Tavenner has admitted that CMS wasn’t aware of the depth of the problems in the first day or two. But Sebelius will have to answer for why not.

Will people still have time to sign up?

The White House and HHS have both pledged that the site will be working smoothly for “the vast majority” of users by the end of November. Jeff Zients, a management expert who’s been appointed to fix the website while he’s waiting to take over as the chief White House economic adviser next year, says little fixes are being made day by day.

"We are bringing in people from both inside and outside government to scrub in with the team and help improve HealthCare.gov," Sebelius says in her prepared testimony.

But Republicans and Democrats alike say they’re skeptical. “You have to acknowledge this initial experience has done some damage to Americans’ confidence,” said Pennsylvanian Democrat Allyson Schwartz, a Ways and Means committee member who’s a solid supporter of the Affordable Care Act.

HHS keeps repeating that there’s a six-month open enrollment period with plenty of time to get people signed up even if the site is glitchy. But if CMS and HHS missed all the problems that have marred the site so far, Sebelius will be hard-pressed to persuade her critics that the new team of experts brought in to fix the problem will do a better job.

How can we trust that other aspects of the site are working, like the subsidy calculator?
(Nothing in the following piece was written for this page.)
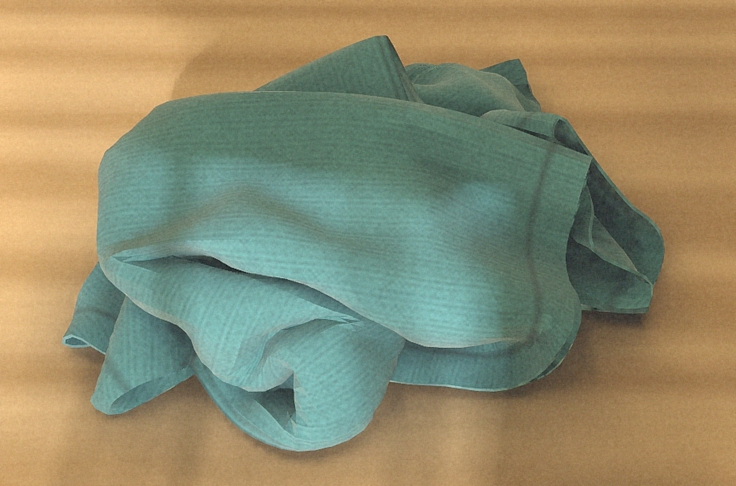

The health-insurance marketplace website is extremely complicated — one of the most complex projects ever undertaken, according to Cheryl Campbell, senior vice president at CGI Federal Inc., a chief contractor. Users have to create an account and provide large amounts of personal information, including date of birth and social security number, so that the program can check this against databases at the Internal Revenue Service, Social Security Administration and other government departments and agencies.

Given the complexity, supporters and critics alike are worried that people may not know a mistake has been made in calculating a government subsidy, for instance, or even whether all family members are covered by an insurance policy, until it’s too late.
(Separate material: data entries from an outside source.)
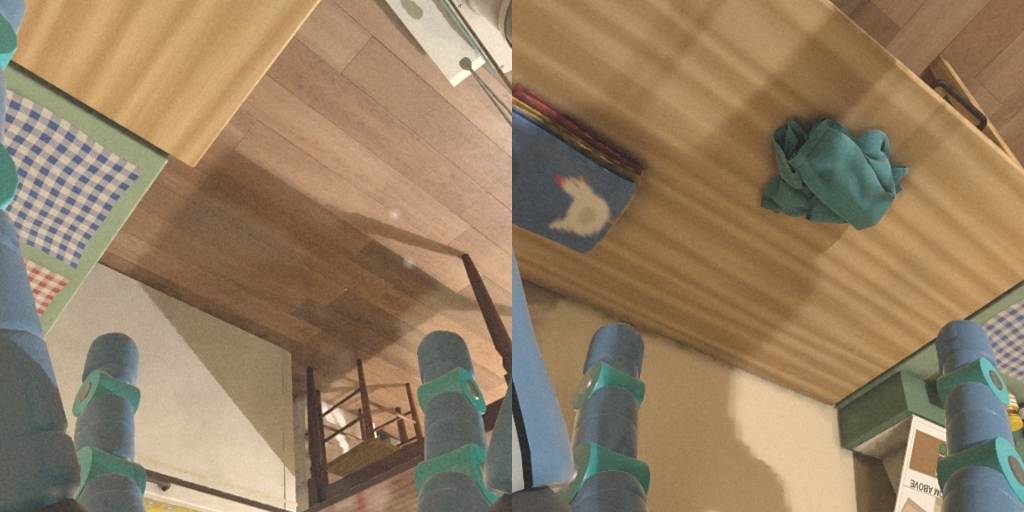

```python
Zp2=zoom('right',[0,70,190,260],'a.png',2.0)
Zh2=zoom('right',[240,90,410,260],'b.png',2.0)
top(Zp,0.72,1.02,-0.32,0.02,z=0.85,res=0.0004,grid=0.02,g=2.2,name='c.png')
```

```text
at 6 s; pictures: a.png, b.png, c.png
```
Why haven’t you been more open about the problems?

HHS has refused from the beginning to publicly name all the contractors involved on the site, and will not name the “A-team” of experts brought in to fix the problem. Members of Congress have been so frustrated by this that they’ve subpoenaed tech companies and even sent letters randomly to large companies, such as Microsoft, asking if they were involved.

Microsoft answered one such letter last week. “To the best of our knowledge, no Microsoft employee has provided technical services or technical advice to the federal government or federal contractors concerning the challenges associated with the launch of the Healthcare.gov website,” one company lawyer, Robert Kelner of Covington and Burling, LLP, wrote the Ways and Means Committee last week.
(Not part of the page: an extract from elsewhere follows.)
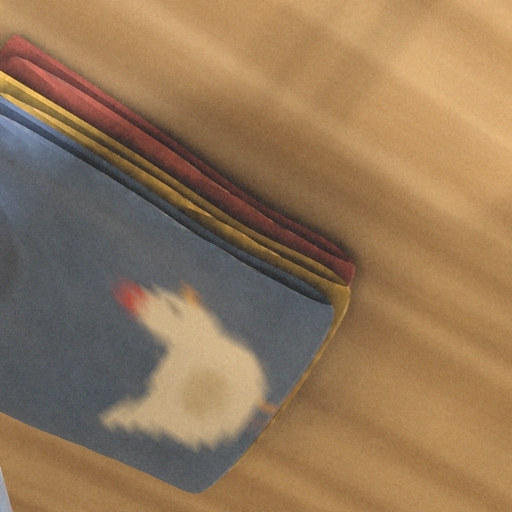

Only after three weeks of criticism and an editorial in the New York Times by former White House health adviser Ezekiel Emanuel did CMS start daily briefings on the problems and what is being done to fix them.

“Given the disappointing rollout of the Web site, Americans are justifiably suspicious,” Emanuel wrote. “Starting now, the administration needs to initiate a concerted effort to win back the public’s trust. 

CMS officials have said they don’t want contractors distracted from their job. But Congress will certainly want Sebelius to explain why this doesn’t look like a cover-up.